People have different opinions about this long-term project. Not everyone thinks that now is the time for such extravagance. For example, the money invested in this large, central project, may have better been spent in building, or improving, the smaller libraries throughout the country, those in the smallest towns and villages, in order to bring these up-to-date, to comfortable reading and workspaces, connecting these points of light to everyone in the country.

“The concept of the new library is very modern, but for Latvia it might be better to renovate the present departments of the existing National Library. This project is very expensive and many people in Latvia think that it is too big for Latvia. On the other hand, maybe in the future we will be proud of this building and the new library. I think that this library will be very comfortable for readers, because all kinds of books will be in one building and there will be no need to search for them in different locations,” stated Alina Sinelnikova, a student.

“The project is not the most important thing for the Latvian people. The government should deal with other problems, like creating new work places. People don’t have money and they are emigrating, leaving the country. The new library could be a good project if we wouldn’t have so many other problems. Also, I think that the library is not in the best place; it is far away. For example, it will take about half an hour to reach the library from the Mezciems area,” said one concerned reader, Alisa Ivanova.

Some say the benefits from the new building have already spread to the distant regions.
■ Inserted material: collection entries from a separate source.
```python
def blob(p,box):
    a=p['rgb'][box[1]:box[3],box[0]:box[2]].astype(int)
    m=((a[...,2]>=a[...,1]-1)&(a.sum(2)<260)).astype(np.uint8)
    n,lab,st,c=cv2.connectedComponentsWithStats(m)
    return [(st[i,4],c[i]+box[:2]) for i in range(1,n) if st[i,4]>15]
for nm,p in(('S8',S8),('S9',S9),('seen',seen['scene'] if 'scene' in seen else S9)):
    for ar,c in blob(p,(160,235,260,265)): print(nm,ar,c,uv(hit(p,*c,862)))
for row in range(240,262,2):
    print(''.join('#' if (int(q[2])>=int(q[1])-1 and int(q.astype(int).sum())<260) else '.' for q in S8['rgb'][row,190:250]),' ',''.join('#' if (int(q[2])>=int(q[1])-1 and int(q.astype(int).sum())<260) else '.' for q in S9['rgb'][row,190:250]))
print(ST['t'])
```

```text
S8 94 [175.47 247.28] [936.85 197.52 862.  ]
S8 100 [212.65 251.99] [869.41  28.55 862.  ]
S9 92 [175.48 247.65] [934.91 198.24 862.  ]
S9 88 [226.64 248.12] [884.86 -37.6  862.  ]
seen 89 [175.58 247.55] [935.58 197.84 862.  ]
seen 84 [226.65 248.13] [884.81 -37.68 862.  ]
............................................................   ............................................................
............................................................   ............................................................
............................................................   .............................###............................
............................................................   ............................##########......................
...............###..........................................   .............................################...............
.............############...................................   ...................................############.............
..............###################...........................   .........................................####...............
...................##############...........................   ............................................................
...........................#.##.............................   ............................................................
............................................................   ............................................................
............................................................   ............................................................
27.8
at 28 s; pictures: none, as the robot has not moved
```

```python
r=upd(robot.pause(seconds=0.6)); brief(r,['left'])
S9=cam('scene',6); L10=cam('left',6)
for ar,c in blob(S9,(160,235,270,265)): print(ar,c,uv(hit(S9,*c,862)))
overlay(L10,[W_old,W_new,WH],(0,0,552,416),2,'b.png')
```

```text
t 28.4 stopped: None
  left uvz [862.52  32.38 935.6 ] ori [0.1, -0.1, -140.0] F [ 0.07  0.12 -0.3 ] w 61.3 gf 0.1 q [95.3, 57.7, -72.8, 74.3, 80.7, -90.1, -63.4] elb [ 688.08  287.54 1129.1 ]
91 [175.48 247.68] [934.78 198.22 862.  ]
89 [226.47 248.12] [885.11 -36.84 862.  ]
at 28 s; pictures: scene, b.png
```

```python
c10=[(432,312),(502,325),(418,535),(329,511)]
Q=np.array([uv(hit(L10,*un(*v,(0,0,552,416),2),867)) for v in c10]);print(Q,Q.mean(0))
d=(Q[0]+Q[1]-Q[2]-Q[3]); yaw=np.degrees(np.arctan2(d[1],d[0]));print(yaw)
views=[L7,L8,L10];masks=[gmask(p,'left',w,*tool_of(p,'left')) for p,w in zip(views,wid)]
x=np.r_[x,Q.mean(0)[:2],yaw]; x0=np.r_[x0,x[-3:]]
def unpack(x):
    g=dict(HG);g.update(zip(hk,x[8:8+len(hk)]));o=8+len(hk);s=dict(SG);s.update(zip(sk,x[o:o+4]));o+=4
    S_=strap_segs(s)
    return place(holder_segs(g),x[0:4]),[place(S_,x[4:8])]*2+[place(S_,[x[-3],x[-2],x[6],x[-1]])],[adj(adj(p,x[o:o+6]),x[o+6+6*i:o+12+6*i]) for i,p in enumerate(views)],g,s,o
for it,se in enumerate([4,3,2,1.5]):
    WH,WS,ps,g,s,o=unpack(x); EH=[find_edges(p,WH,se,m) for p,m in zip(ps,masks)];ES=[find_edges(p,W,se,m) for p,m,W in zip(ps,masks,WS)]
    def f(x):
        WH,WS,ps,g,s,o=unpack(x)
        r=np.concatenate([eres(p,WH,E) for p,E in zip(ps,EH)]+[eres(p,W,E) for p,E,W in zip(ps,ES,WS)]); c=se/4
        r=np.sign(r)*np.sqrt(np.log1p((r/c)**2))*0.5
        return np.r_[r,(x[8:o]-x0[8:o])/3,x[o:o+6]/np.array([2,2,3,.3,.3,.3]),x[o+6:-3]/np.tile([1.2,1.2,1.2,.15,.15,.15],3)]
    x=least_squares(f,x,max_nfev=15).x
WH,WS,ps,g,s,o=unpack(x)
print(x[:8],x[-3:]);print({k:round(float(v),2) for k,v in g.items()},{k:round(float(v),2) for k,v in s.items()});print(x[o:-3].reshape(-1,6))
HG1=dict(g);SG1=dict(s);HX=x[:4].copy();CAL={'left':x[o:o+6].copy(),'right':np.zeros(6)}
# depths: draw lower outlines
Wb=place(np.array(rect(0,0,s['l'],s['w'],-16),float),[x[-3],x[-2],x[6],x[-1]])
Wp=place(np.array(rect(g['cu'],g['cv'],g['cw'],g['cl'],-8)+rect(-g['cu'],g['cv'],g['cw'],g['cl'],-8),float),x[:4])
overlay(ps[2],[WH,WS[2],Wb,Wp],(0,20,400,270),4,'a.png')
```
The new building, they claim, has sparked attention to all libraries in Latvia. “I counted throughout the country how many new public libraries have been erected in the last 10 years. Almost every main region has seen renovated, newly built libraries, or they have made some additions to the current facilities. In Tukums and Ventspils two libraries were inaugurated. In Kuldiga the new library will be finished next month. Liepaja, Saldus, Dobele, Bauska, Ogre, Aizkraukle, Madona, Lielvarde, Livani, Preili, Daugavpils, Rezekne, Valmiera also paid special attention to public libraries. Only a few libraries are in poor condition, while about 30 libraries have been renovated or built. This is one of the phenomenon of the new National Library. This idea provoked local municipalities also into thinking about libraries. At inauguration ceremonies they are usually saying: we are opening our local Castle of Light. It has become some kind of fashion to invest in libraries,” proclaimed Vilks.

A very important condition for implementation of the project is having stability in political support. “We are always in a turbulent situation. As elections [are over], we have to start anew, because of the new minister. The transition period [for new government] is a few months, but it is during this time that we don’t know how things will be done in the future. A new government will start from November 1. We would like to have stable government; we would like to have one minister for four years or more. The political background has influenced implementation of the project; if the government is strong, we would have the library much more easily and much faster,” said Vilks.

Despite the many reasons for not going forward with the project in these tough economic times, the fact that its promoters have succeeded in getting this far is testament to the underlying support there is for a new library in Latvia’s capital city, and that national pride, if not the budget, in the end will prevail.

Arvals Agarskis, who works in Riga, said that he likes the idea. “I think that it will be a very stylish and modern place, where you could go just to spend some time and to relax. To my mind, people are complaining too much; it is really important to have a new national library. I also think that the building fits in with the city. [Riga] is starting to recreate itself as a new city. The new library will create a new face of Riga, and maybe in the future the city will have a really new image, like the biggest cities in Europe have.”